Breach could put people at risk
The inadvertent online publishing of more than 20 years’ worth of personal and investigative Mesa County Sheriff’s Department records could put at risk the personal and financial security of departmental employees and informants, current and former Sheriff’s Department employees said Friday.
“My flush reaction is it’s obviously a cyber disaster,” former Sheriff Riecke Claussen said. “I think that, obviously with the type of information that the sheriff’s office deals with, that security of information is of top concern.”
Meanwhile, Sheriff Stan Hilkey and top-level county administrators have begun drafting a plan to notify everyone whose information could have been compromised. That could be a monumental task, because there are more than 200,000 name files in the Sheriff’s Department’s records-management system, although officials don’t know how many of those files were publicized.
As was first reported by The Daily Sentinel on Friday, authorities said an employee in the county’s Information Technology Department in April loaded the files onto what he believed was an encrypted county server. The employee was working on a project integrating computer databases between Grand Valley law-enforcement agencies.
Instead, the information was posted to a county URL address that wasn’t protected by a password. Authorities later determined someone outside the county first accessed data on the website Oct. 30. The site wasn’t taken down until Nov. 24, when someone found his or her name mentioned in the files while searching the Internet and notified authorities.
The longtime Information Technology Department employee, whom the Sheriff’s Department declined to identify, no longer works for the county.
The files posted on the site featured an array of information, including names of confidential informants, e-mails about crime victims and homicide investigations. They also included personal details about sheriff’s employees: home addresses, names of employees’ spouses and children and schools the children attend.
Hilkey said Thursday the data was accessed multiple times from local, national and international computers. But authorities remain in the dark about much regarding the breach, including exactly how many people have obtained the information and how much of it remains online.

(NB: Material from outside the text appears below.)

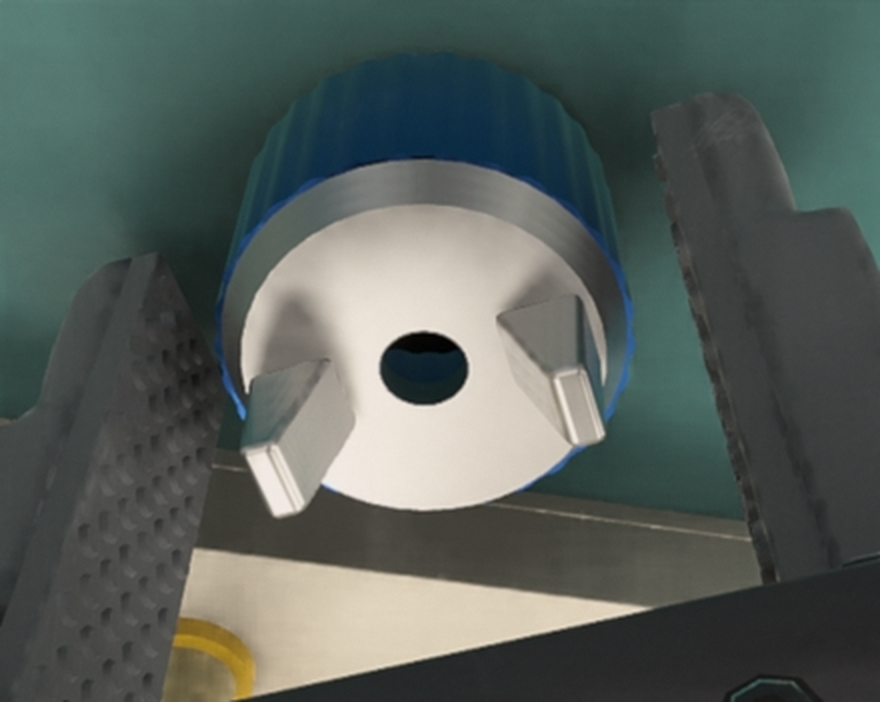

On Friday, the sheriff said Sheriff’s Department employees were unwilling to speak with the media about the security breach. But he and sheriff’s spokeswoman Heather Benjamin said reaction from his staff, who are already dealing with the fallout of recent budget cuts, ranges from shock to anger to worry.
Hilkey said the department has notified confidential informants about what happened and informed employees how to check their credit. He said the department has not initiated additional patrols of employees’ homes.
Claussen, who worked for the Sheriff’s Department for 32 years, including the past 12 as sheriff, said the release of private information “could be a life-threatening situation for people who have been involved in law-enforcement investigations” and called the prospect of criminal investigations being compromised “frightening.”
“I suspect, (with) the sheer volume of information that’s been released, that we may not know the damage from that for years to come,” he said.
As a former Sheriff’s Department captain and seven-year employee, Grand Junction attorney Rick Wagner said he is not worried about people knowing his location, noting “my name is on the side of the building.”
“But I completely would be concerned about other employees who don’t want their information out there, especially when they weren’t expecting it,” he said.
Wagner said people who have an ax to grind with officers could use that personal information to retaliate in fashions ranging from “having 100 pizzas delivered to their home” to stealing officers’ identity and ruining their credit scores.
Former sheriff’s investigator Larry Bullard said he’s not worried about someone knowing where he lives. “I don’t get all worked up about it. I’m in the phone book. Anyone who wants to get ahold of me pretty much can,” he said.
Bullard said while he’s sure there will be some damage to the Sheriff’s Department, he doubts that those who could do the most harm — criminals — were trolling the Internet looking for secret information involving the department.